|YU, YING - Emory University|
|LUTZ, STEFAN - Emory University|
|Compton, David - Dave|
Submitted to: Journal of Molecular Catalysis B: Enzymatic
Publication Type: Peer Reviewed Journal
Publication Acceptance Date: 6/2/2011
Publication Date: 8/25/2011
Citation: Laszlo, J.A., Yu, Y., Lutz, S., Compton, D.L. 2011. Glycerol acyl-transfer kinetics of a circular permutated Candida antarctica Lipase B. Journal of Molecular Catalysis B: Enzymatic. 72:175-180. DOI: 10.1016/j.molcatb.2011.06.002.
Interpretive Summary: Domestic and international markets for oils may be increased by our findings that a modified enzyme works better than the original for forming novel, high-value vegetable oil products for skin care applications. Finding new uses for commodity vegetable oils can raise the income of oilseed producers. Vegetable oils can be altered by enzymes to introduce into the oils functional properties, such as high antioxidant capacity, that promote their inclusion in skin lotions and creams. To make these changes to the oil, sometimes the enzyme itself needs to be modified first so that it will conduct the required reaction. The present work describes how a microbial enzyme with a single change to its structure allows it to more quickly incorporate unique fatty acids into products. A potential drawback was the unexpected finding that this new enzyme is more readily inhibited by a component of vegetable oils, which makes the enzyme work more slowly. The enzyme may need further modifications to fully exploit its potential. The new information in this work will help scientists seeking beneficial changes to the enzyme to enable the synthesis of novel products from vegetable oils.

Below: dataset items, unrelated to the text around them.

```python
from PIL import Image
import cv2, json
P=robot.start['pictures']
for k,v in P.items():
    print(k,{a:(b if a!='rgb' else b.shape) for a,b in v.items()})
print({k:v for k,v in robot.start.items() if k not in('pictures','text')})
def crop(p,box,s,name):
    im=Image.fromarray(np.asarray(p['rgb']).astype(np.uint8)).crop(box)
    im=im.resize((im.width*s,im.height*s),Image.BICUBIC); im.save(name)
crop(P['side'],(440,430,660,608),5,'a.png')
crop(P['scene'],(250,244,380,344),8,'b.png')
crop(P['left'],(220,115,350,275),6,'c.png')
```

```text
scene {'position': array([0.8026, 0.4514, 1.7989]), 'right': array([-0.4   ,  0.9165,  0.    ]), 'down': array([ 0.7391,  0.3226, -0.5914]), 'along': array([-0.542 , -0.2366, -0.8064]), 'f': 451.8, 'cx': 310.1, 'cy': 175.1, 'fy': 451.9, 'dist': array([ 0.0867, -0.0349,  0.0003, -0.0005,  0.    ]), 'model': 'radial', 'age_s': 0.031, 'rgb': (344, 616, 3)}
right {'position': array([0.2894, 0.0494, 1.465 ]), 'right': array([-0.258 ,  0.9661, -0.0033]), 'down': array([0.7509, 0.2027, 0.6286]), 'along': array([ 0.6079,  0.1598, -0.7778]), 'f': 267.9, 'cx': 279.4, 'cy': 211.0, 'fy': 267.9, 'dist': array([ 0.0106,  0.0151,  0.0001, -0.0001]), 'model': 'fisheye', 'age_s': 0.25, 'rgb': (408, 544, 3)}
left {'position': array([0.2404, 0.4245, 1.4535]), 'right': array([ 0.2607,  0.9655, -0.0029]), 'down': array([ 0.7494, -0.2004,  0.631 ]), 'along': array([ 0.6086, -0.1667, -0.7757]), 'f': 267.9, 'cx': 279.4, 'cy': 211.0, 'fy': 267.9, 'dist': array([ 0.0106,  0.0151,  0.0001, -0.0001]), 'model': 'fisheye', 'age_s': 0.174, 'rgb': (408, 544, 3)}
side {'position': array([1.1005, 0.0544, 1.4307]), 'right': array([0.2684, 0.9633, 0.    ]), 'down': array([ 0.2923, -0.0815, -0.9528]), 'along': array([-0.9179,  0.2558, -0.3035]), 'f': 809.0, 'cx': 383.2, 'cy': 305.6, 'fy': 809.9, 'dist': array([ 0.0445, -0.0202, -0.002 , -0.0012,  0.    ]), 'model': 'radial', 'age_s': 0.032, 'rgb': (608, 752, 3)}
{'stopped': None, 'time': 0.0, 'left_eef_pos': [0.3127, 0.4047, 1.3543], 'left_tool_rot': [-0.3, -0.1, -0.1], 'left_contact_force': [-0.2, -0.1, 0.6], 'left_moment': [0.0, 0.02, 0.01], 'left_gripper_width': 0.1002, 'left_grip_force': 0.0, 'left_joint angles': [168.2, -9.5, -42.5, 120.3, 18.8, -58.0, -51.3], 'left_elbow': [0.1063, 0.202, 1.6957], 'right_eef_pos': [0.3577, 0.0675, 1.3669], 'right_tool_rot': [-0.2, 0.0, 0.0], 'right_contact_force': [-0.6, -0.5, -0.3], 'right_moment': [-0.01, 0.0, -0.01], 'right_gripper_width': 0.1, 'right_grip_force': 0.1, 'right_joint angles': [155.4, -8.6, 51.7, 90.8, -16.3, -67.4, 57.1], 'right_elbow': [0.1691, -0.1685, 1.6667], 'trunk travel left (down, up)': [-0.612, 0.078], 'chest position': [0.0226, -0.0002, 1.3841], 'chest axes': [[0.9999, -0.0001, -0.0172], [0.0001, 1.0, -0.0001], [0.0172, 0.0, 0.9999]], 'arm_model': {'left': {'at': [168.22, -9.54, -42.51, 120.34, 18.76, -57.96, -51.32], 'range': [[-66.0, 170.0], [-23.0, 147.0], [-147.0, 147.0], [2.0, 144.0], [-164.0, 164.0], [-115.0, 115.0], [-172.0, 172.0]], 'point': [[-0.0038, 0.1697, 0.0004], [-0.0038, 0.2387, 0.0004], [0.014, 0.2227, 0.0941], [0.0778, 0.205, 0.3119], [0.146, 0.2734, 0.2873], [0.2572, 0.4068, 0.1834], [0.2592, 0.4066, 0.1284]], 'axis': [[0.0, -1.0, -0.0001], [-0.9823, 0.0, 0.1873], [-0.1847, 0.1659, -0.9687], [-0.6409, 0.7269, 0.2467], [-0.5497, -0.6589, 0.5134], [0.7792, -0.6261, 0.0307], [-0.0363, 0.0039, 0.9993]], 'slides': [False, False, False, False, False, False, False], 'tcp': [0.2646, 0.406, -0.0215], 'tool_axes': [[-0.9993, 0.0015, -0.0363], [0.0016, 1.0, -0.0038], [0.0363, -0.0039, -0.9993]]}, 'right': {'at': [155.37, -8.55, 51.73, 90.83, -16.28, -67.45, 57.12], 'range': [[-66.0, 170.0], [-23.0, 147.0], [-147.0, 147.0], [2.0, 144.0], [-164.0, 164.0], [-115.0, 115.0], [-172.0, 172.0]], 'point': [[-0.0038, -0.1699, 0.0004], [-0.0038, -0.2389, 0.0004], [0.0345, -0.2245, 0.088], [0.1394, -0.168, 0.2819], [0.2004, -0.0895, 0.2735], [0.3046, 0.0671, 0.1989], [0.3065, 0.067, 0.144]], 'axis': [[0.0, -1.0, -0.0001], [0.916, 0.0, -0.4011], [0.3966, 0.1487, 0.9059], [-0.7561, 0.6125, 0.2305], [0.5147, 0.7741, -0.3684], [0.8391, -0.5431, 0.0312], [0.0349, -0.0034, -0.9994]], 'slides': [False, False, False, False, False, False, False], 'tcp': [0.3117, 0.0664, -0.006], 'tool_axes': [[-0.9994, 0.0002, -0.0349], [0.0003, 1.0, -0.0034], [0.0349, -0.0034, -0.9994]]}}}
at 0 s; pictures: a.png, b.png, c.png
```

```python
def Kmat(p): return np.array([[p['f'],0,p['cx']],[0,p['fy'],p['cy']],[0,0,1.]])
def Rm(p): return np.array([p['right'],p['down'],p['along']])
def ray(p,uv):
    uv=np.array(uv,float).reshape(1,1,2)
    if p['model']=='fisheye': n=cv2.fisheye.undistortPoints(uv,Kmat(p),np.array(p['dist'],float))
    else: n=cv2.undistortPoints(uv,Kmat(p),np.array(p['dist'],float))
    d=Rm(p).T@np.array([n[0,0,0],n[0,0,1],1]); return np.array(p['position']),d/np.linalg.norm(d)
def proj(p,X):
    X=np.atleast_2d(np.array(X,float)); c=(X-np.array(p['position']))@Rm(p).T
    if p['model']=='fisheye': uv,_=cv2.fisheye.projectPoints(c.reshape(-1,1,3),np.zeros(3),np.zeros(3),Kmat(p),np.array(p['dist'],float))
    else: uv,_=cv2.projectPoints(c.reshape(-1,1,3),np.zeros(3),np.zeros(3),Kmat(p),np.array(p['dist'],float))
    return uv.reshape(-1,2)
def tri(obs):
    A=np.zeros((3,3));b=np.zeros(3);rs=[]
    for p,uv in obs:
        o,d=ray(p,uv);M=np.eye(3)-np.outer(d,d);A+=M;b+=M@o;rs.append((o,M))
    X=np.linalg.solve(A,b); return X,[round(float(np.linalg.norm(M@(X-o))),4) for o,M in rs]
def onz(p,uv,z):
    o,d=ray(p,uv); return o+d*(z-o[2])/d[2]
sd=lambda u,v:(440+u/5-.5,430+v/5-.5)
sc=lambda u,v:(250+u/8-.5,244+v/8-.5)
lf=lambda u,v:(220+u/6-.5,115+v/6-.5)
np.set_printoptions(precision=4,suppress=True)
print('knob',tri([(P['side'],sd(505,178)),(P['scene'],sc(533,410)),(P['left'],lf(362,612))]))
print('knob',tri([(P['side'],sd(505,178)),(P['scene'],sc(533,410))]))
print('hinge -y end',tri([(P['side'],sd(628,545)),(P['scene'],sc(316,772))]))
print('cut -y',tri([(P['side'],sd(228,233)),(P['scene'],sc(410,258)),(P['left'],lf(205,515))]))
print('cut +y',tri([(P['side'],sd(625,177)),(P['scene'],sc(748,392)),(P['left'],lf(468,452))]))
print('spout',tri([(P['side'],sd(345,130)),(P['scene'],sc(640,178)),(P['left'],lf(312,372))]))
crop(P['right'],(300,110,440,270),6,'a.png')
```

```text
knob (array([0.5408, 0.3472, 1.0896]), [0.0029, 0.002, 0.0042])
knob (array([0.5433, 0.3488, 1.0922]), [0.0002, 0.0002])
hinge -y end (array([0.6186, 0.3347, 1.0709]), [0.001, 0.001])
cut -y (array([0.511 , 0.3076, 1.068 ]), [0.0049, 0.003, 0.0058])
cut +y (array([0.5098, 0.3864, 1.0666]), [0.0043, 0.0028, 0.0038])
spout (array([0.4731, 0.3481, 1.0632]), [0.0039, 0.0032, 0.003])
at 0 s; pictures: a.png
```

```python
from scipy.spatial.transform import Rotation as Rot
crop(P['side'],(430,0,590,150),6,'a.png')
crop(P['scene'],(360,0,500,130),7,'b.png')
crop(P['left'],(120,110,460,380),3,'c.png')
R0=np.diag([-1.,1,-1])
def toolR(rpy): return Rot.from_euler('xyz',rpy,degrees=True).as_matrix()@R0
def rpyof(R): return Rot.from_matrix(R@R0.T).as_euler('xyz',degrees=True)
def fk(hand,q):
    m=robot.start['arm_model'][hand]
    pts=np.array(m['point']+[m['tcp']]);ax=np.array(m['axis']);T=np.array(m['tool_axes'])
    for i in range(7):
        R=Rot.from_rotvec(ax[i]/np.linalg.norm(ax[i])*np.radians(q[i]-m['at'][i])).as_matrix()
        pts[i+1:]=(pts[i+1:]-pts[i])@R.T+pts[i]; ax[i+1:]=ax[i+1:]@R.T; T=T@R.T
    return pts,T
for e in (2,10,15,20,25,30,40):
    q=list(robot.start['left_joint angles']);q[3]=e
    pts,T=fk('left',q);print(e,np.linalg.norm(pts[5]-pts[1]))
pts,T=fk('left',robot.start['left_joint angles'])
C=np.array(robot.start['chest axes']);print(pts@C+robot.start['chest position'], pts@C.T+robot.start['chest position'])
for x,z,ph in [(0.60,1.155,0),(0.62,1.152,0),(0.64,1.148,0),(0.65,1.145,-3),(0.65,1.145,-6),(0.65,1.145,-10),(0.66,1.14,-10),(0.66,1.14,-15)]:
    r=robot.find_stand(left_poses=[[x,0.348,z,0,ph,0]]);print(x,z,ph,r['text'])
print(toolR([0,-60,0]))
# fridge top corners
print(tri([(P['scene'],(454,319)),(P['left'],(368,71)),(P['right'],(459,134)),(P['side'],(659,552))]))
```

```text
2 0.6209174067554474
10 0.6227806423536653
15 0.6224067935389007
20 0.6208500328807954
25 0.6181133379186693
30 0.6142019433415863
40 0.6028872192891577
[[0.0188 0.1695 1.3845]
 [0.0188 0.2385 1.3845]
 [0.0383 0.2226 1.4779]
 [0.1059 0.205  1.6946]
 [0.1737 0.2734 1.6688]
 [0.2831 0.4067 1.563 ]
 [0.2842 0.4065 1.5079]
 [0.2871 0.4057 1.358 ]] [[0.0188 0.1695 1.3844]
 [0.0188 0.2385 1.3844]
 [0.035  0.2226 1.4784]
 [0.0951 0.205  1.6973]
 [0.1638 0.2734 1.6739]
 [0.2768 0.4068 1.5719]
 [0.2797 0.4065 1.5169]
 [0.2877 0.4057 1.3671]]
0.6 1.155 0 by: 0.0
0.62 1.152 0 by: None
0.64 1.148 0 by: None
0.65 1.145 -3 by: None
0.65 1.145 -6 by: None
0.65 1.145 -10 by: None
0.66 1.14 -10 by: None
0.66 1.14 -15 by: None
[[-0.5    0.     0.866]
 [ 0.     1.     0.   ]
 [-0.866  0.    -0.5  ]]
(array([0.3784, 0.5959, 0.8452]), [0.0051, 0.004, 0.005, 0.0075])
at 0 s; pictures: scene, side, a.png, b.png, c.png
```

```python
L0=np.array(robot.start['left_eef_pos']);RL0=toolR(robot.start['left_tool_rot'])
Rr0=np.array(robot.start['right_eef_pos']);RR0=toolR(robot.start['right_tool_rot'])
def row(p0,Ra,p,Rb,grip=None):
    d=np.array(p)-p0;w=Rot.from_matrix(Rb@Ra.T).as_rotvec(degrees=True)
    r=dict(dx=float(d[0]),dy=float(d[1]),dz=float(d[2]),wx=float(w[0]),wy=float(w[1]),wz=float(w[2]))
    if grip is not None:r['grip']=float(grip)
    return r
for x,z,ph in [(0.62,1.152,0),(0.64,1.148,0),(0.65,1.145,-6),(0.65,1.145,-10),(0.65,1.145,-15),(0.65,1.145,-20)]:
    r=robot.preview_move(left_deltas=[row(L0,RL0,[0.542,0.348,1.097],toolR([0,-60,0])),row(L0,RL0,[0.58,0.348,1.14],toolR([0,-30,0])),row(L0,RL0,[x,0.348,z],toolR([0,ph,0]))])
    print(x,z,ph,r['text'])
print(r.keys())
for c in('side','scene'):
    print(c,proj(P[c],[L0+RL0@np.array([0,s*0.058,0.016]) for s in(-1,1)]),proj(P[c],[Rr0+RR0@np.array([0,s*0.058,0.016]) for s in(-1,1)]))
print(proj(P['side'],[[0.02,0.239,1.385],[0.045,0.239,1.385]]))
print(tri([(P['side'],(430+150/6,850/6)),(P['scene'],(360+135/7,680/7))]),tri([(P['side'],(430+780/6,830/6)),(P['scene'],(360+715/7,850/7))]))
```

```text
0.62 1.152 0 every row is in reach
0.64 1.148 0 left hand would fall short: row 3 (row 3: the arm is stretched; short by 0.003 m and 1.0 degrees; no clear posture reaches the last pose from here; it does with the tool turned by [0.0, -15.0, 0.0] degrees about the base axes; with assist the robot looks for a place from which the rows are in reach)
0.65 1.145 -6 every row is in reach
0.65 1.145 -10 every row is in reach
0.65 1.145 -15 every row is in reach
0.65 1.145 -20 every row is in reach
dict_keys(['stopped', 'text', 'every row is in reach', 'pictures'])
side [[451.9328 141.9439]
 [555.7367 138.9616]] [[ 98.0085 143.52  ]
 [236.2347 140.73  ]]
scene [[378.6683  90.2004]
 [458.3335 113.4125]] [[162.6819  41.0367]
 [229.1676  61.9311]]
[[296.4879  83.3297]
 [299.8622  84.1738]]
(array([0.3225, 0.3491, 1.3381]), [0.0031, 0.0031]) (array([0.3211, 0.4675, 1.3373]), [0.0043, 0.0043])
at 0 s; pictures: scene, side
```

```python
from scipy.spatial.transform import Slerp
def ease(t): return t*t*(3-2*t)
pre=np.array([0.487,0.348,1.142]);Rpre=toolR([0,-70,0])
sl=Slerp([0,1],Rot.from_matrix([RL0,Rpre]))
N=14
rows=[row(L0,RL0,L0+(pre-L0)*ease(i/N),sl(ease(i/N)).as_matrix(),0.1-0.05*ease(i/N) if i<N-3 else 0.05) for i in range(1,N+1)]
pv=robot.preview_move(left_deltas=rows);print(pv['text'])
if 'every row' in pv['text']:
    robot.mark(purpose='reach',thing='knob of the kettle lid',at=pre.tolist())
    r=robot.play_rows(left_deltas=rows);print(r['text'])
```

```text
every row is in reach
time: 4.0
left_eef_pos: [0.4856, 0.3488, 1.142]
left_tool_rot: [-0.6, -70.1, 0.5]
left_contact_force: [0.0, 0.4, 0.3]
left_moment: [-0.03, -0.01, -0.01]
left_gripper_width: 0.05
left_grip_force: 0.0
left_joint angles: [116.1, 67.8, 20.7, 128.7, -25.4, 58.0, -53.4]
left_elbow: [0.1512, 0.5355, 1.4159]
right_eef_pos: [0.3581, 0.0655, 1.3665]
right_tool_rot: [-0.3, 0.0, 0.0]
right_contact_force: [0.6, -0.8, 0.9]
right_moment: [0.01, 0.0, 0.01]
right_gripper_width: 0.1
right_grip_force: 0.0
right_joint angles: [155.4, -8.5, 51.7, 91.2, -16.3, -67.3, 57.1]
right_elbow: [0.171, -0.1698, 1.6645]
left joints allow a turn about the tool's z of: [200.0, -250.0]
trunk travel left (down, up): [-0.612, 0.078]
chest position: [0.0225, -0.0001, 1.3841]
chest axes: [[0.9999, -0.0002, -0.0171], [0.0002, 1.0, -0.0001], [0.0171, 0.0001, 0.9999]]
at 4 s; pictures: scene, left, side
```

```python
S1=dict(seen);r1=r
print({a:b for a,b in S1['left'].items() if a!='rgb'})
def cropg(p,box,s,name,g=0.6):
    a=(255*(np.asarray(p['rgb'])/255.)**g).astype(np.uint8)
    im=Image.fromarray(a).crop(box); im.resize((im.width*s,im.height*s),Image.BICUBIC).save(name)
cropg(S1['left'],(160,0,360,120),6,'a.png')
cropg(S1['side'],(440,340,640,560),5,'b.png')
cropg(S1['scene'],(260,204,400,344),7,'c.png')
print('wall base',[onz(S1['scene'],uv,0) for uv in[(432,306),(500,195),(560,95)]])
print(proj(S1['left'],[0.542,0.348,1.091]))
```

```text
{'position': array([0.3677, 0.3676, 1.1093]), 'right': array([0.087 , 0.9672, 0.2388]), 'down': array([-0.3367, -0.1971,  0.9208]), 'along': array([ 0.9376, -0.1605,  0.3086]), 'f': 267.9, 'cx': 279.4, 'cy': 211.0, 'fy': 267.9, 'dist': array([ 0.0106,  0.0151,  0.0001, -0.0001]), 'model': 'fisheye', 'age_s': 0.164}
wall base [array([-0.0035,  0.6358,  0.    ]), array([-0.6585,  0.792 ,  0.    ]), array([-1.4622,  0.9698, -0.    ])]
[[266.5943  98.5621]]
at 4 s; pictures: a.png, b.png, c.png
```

Technical Abstract: Triacylglycerols containing a high abundance of unusual fatty acids, such as y-linolenic acid, or novel arylaliphatic acids, such as ferulic acid, are useful in pharmaceutical and cosmeceutical applications. Candida antarctica lipase B (CALB) is quite often used for non-aqueous synthesis, although the wild-type enzyme can be rather slow with bulky and sterically hindered acyl donor substrates. The catalytic performance of a circularly permutated variant of CALB, cp283, with various acyl donors and glycerol was examined. In comparison to wild-type CALB, butyl oleate and ethyl y-linolenate glycerolysis rates were 2.2- and 4.0-fold greater, respectively. Cp283 showed substrate inhibition by glycerol, which was not the case with the wild-type version. With either ethyl ferulate or vinyl ferulate acyl donors, cp283 matched the performance of wild-type CALB. Changes in active site accessibility resulting from circular permutation led to increased catalytic rates for bulky fatty acid esters but did not overcome the steric hindrance or energetic limitations experienced by arylaliphatic esters.